When Treasury yields rise, the Fed is forced to pay a higher rate on reserves as well, or commercial banks will simply turn around and buy treasuries. This would push rates back down, loosen financial conditions and negate the effect of rate hikes altogether!

But wait…it gets better.

When banks find themselves earning an extra 4.65% of reserves per year, they prefer to do something with the money (they are profit-seeking enterprises, after all). Whatever they end up doing – buying treasuries, creating consumer loans, or spending – the effect is monetary loosening.

If banks loan out the new reserves, they will increase the money supply and provide upward pressure on inflation, which is exactly the opposite of what the Fed wants.

The burden of Fed losses will inevitably end up on the taxpayer, either through higher taxes, public debt, or a devalued currency.

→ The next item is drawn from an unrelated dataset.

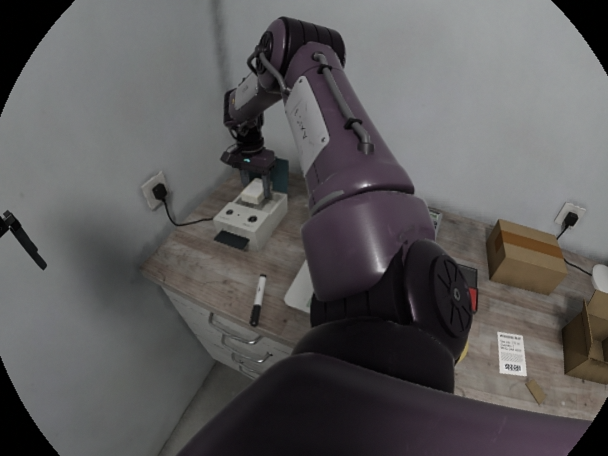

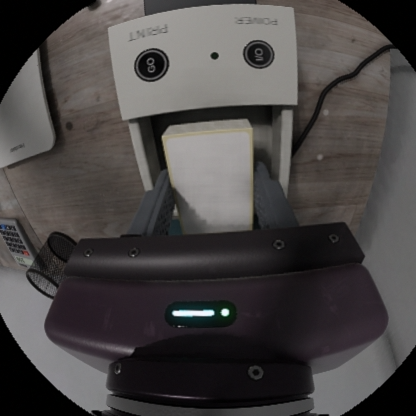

Financial Conditions are Loosening

You would think record rate hikes would cause tightening of financial conditions. “Financial conditions” refers to the general availability of credit in the economy. However, according to the Chicago Fed National Financial Conditions Index (NFCI), financial conditions are looser now than they were at the beginning of the hiking cycle!

Below is a view of the NFCI since 2000. A positive number on the NFCI indicates tighter-than-average financial conditions. A negative number on the NFCI indicates looser-than-average conditions. This hiking cycle did not get us up to average.

This dynamic reveals the difficulty (impossibility, perhaps) of putting the brakes on an economy that runs on cheap credit. If conditions continue to loosen, inflation might find a foothold again.

We can’t help but chuckle at the insane situations that occur under a fiat currency system.